Lors de la célébration de Noël 2011, le P. Stéphane Nicaise sj, de la communauté de l’île de La Réunion se retrouve dans une situation peu ordinaire : un pied dans le plâtre, une assemblée de personnes en situation de précarité et un toit chancelant assiégé par une tempête tropicale. Malgré tout, c’est dans ces conditions de pauvreté et de fragilité que tous ont accueilli avec joie la venue du Sauveur. Récit.

« 24 décembre 2011, île de La Réunion.

Dans le bord de chemin devant les grilles du Conseil départemental, un abri de fortune exposé aux assauts de la pluie tropicale. À la lumière blafarde de quelques torches, un prêtre au pied gauche plâtré célèbre la messe de la Nativité avec quelques salariés de l’action sociale, licenciés depuis deux ans et n’ayant toujours pas reçu leurs indemnités, et la dizaine de soutiens qui chaque jour leur apportent leur réconfort. Six d’entre-eux sont en grève de la faim depuis plusieurs jours.
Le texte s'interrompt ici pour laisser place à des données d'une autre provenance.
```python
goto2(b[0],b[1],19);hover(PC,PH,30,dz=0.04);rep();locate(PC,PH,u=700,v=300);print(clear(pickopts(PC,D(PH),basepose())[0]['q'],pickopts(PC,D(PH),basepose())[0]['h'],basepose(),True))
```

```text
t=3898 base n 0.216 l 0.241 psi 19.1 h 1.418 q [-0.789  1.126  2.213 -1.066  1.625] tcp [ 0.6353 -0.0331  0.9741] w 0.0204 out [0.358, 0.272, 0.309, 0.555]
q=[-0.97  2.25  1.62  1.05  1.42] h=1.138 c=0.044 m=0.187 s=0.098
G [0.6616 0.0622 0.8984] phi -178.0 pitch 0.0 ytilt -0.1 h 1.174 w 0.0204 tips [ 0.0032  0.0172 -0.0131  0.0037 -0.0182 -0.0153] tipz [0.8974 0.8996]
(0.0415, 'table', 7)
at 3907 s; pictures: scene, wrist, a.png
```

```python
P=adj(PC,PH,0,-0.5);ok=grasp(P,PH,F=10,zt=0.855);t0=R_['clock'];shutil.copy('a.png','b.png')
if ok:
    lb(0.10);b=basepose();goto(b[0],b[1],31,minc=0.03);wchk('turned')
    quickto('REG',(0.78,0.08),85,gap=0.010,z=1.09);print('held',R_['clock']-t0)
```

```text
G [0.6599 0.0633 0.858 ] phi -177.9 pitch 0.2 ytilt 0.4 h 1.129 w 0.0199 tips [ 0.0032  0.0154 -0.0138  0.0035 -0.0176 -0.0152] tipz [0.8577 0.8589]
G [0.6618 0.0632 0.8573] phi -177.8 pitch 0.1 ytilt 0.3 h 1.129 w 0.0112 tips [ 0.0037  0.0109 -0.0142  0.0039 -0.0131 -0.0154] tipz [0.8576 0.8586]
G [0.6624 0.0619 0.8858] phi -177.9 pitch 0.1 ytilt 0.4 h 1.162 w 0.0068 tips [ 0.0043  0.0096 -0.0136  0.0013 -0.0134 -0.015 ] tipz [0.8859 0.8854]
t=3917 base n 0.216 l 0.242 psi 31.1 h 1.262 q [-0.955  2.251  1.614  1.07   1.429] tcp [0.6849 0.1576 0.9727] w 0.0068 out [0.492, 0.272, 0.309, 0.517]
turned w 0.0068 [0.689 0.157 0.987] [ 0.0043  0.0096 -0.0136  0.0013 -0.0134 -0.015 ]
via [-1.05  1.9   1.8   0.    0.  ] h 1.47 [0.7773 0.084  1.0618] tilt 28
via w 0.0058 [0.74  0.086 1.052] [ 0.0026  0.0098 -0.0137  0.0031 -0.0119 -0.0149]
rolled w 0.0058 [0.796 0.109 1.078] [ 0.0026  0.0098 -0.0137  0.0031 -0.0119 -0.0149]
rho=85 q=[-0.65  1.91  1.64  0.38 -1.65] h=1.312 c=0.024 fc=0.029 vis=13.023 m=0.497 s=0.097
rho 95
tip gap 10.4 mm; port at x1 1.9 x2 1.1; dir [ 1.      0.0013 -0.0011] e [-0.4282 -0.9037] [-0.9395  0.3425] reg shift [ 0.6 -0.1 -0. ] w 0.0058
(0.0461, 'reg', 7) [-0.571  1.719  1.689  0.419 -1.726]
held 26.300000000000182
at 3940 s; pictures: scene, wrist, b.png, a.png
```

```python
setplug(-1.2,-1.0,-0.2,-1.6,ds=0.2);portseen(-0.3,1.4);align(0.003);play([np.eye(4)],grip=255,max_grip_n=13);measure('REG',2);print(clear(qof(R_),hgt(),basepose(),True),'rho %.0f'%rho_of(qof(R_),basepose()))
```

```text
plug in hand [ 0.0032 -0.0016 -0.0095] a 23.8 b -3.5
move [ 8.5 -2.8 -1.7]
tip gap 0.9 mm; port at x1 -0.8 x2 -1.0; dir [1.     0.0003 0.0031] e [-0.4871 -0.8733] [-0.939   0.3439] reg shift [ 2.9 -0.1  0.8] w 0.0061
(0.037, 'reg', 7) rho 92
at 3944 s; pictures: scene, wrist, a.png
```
Cette eucharistie a été vécue comme le véritable mémorial de l’agir de Dieu pour nous révéler tout le sens de notre humanité. De l’insécurité dans laquelle nous étions, il nous sortait par le souffle vivifiant de sa vie. Nous étions cet îlot humain perdu dans la nuit et l’indifférence générale. Nous étions crèche vivante, étonnés comme devaient l’être les bergers au temps de la naissance de Jésus. Tout aurait dû s’écrouler, la bâche gorgée d’eau par la pluie incessante, maintenue en place à la force des poignets et des bras de plusieurs hommes, le reste de l’assemblée confiant au-delà de toute raison dans la détermination commune à poursuivre la célébration.

Une cathédrale humaine

Visages lumineux à la clarté de bougies vacillantes, joie inexprimable partagée dans la précarité et la simplicité de l’installation. Noël dans la pauvreté, riche de la présence du Seigneur. Plus la description se veut précise, plus les phrases se raccourcissent, tellement tout s’est vécu de l’intérieur, d’une intériorité restaurée, redonnée à chacun, croyant ou non, pratiquant ou non, expérience de la racine la plus profonde de l’existence humaine…

Daniel, présent à cette célébration, témoigne : « Je n’ai jamais vécu une messe de Noël de ce genre. On pourrait dire qu’on était dans une cathédrale. Des fois on se demandait si elle allait s’écrouler ou pas mais elle a fini par tenir jusqu’à la fin. La bâche amassait l’eau, à certains moments des gens étaient en train de la soutenir, c’étaient eux les piliers de la cathédrale. C’est une belle image parce que bien souvent on fait toutes sortes de crèches et le message essentiel n’y est pas vraiment. On oublie ce Dieu qui vient, qui se fait homme… et je pense que c’est l’homme le message dans cette crèche. L’homme doit rester notre premier souci ».